= Anwer Zahidi =

Anwer Zahidi(born July 9, 1946) is a Pakistani physician, Urdu poet and author. He has published around a dozen books of poetry, short stories, travelogue and translations. After completing his graduation in science from Punjab University, Anwer Zahidi received a degree of MBBS from Nishtar Medical College, Multan in 1970.

==Career==
A practicing physician by profession, Anwer Zahidi has carved out a place for himself in the world of letters. He is a short story writer, a poet and translator. His collection of verse Sunaehre Dinon Ki Shairi (Poetry of the Golden Days—1985) was followed by a collection of short stories titled Azab-e Shaher Panah (The Torture of the Ramparts—1991). New collection of poems Meri Aankhen Samadar and short stories Mausam Jang Ka Kahani Muhabbat Ki are under publication.
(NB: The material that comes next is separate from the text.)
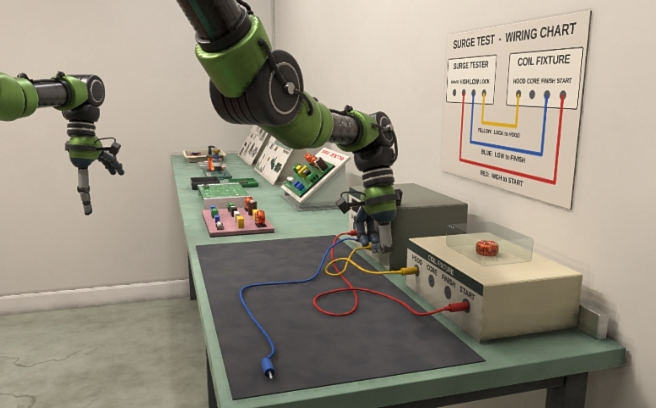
Dr. Zahidi is a literary critic as well as a creative writer. He recently completed a collection of critical writings on the world's great literary figures, called Bazyaft. Zahidi is also a Persian translator, his knowledge of the language coming from a three-year stay in Iran. He translated Hermann Hesse in Barishon Ka Mausam (The Rainy Season) and Carl Jung's Psychology of the Unconscious for the National Language Authority. Besides these books, he has also translated Arabic, Turkish, and Latin American literature. One of his contributions in the field of translation is Pablo Neruda's autobiography.
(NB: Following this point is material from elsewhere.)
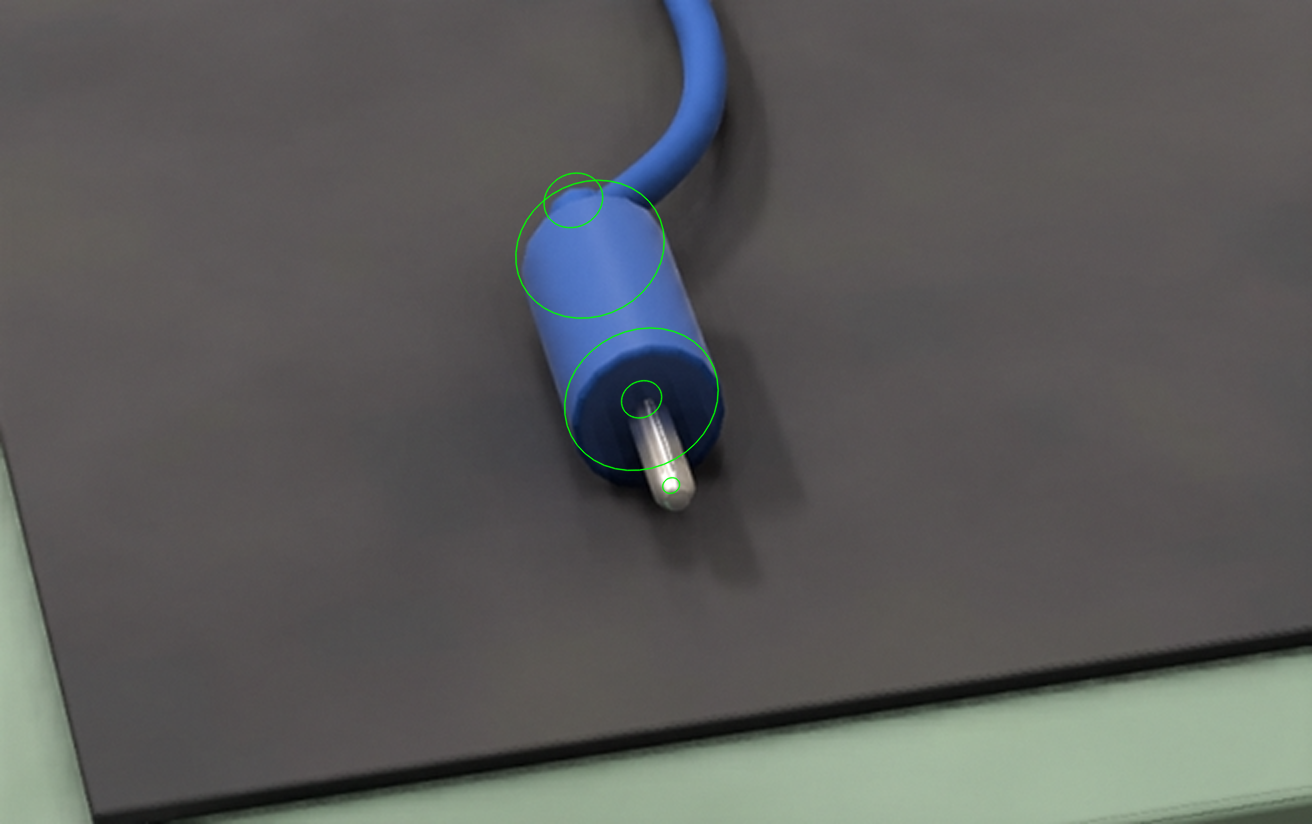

Mumtaz Mufti, one of the leading literary figures in Pakistan, entitled his review of Anwer Zahidi's literary work, "Part-time poet" - implying that this work was somehow secondary to his principle vocation of a physician at a leading hospital in Islamabad. In fact, "Full-time poet and part-time doctor" would have been more accurate. Since graduation from Nishtar Medical College, Multan (University of Punjab) in 1970, he has practiced medicine, first in the military (1971–73), then as a private practitioner (1973–76), and subsequently in public hospitals in two countries, Iran (1976–80) and Pakistan (1980 to date). Yet, ever since 1968, when one of his poems got published in a reputed Urdu magazine, Nairang-e-Khyal, literature has been his primary occupation.

Exposure to great Western literature - in English translations – led him to an interest in translating favorite pieces from English into Urdu. Over time, Anwer zahidi has translated some of the greatest writers of various languages into Urdu. These include Tolstoy, Hesse, Neruda, Dickens, and Pessoa. From Western literature he moved gradually towards other great writers including the Kirghiz epic poet, Manas, and most importantly modern Persian poets like Neema Yosheej, Ahmad Shamlo, and Frogh Furrukhzad. Translating Iranian poetry (directly from Persian) into Urdu was enormously edifying. These writers are the pioneers of the new literary movement of Iran; they have broken the metric rigidity of the traditional Persian Ghazal and revolutionized its poetic vision, and have had a deep impact upon the literary movements in the sub-continent. The study of contemporary Persian literature completely revolutionized his poetic diction, including the infusion of elements of rebellion in early romantic formulas.

Although Anwer Zahidi is known in South Asia primarily as a "modern" poet (Nazam-e-Azad), some of his most intense work is in the genre of abstract short stories. They enable a mode of expression that is difficult to incorporate into the poetic structure. Reflecting the nature of injustice and absurdity in contemporary existence, these short stories tend to take an acrid view of life. Prose writing also led him into translations of prose and non-fiction, including memoirs (Neruda) essays (Hesse), psychology (Jung).

==Books in Urdu==

===Poetry===
- Sunehrey Dinon Ki Shairy-----1984

===Fiction===
- Azab-e-Shehrpanah----1991
- Mosam Jang Ka Kahani Muhabat Ki----1996
- Mandir Wali Gali------2006
- Bioscope Din --------2013
- Anwer Zahidi ki kahanian

===Translations===
- Dreechon Mein Hawa( Translation of modern Persian poetry)-----1985
- Barishon Ka mosam ( Translation of Herman Hesse's poetical works)---1986
- Yadein (Translation of Pablo Neruda’ s memoirs—1996)
- Lashaoor Tak Rassai (Translation of Jung's Approaching the Unconscious)—1996
- Manas (Translation of Krighizstan Epic poetry) --- 1997
- Pessoa Ki Nazmein (Translation of Fernando Pessoa's poetry)---1997
- Bazyaft- (Translation of World's ten great poets) ----2002

===Travelogue===
- Duneya Kahein Jisay ( Travelogue of USA/Canada/ London & Dubai)---2005

===Research on Anwer Zahidi===
Professor Ajab(Shangla) Khan took his MPhil degree under the title "the literary contributions of Anwer Zahidi" from AIOU Islamabad In 2012.The thesis puts light on all his literary services and proves him a poet, prose writer, and translator.